In Java 9+, we can use Map.entry() method to achieve the same result (if the key and value are non-null).
Note: Refer to the Convenience Factory Methods for Collections post to learn about the other factory methods added in JDK 9.
Map.Entry<String, Integer> immutableEntry = Map.entry("a", 1);
System.out.println(immutableEntry); //a=1
Maps#immutableEnumMap
The immutableEnumMap takes a map instance whose keys are enum instances and returns an immutable map having the same entries. The returned map is backed up by an EnumMap. The iteration order of the returned map follows the enum’s iteration order.
Let us say we have the below enum and a map which maps an enum instance to a String as shown below.
enum Color {
RED,
YELLOW,
GREEN,
BLUE;
}
Map<Color, String> map = Map.of(
Color.RED, "red",
Color.YELLOW, "yellow",
Color.GREEN, "green",
Color.BLUE,"blue"
);
Using Maps.immutableEnumMap, we can get back an ImmutableMap which is backed by an EnumMap.
ImmutableMap<Color, String> immutableMap = Maps.immutableEnumMap(map);
System.out.println(immutableMap); //{RED=red, YELLOW=yellow, GREEN=green, BLUE=blue}
Filter methods
We will now look at three methods: filterKeys, filterValues and filterEntries. We will use the below two maps for the examples in this section.
private static final Map<Employee, Integer> employeeSalaries = new HashMap<>(Map.of(
new Employee("John", 24), 10000,
new Employee("Joe", 21), 9000,
new Employee("Mary", 26), 15000,
new Employee("Tim", 27), 8000
));
private static final BiMap<String, Integer> biMap = HashBiMap.create(Map.of(
"a", 1,
"b", 2,
"cc", 3
));
where Employee is a simple Java record as shown below.

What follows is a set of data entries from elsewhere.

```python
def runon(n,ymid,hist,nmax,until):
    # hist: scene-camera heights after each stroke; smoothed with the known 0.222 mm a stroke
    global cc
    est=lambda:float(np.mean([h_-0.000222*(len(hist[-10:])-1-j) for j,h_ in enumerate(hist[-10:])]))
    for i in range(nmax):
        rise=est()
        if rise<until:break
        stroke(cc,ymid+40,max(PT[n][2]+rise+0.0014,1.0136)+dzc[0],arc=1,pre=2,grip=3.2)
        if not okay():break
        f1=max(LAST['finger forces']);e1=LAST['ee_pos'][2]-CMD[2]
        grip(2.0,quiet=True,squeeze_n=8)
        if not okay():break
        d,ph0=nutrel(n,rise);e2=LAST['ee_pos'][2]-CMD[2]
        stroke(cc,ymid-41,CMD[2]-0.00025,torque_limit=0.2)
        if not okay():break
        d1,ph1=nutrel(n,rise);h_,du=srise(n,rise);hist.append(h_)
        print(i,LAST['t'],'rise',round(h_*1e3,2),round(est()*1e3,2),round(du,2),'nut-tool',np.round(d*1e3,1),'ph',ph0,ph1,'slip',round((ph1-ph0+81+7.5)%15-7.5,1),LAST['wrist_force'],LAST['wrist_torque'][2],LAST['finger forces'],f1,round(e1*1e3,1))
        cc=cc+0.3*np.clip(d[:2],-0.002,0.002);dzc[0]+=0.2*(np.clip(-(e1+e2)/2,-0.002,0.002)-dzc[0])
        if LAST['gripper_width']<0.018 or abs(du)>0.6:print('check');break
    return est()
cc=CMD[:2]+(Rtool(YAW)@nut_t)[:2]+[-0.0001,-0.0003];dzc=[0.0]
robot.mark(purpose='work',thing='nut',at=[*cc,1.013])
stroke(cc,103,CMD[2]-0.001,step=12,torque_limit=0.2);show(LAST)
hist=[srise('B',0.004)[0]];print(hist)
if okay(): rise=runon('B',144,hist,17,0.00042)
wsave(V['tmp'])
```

record Employee(String name, int age) {
}
Maps.filterKeys
The Maps#filterKeys takes a Map and a Predicate (keyPredicate) and returns a map which contains all the entries whose keys satisfy the passed predicate. In other words, it invokes the predicate for each key in the map. If the predicate returns true, the entry will be part of the resultant map.
Map<Employee, Integer> filteredMap = Maps.filterKeys(employeeSalaries,
e -> e.age >= 25);
System.out.println(filteredMap);
System.out.println(filteredMap.size());
In the above code, we use the employeeSalaries map with a filter which returns true if an employee’s age is 25 or more. Thus, the resultant map will have entries only if the employee is aged 25 or more. The result of the filtering is shown below.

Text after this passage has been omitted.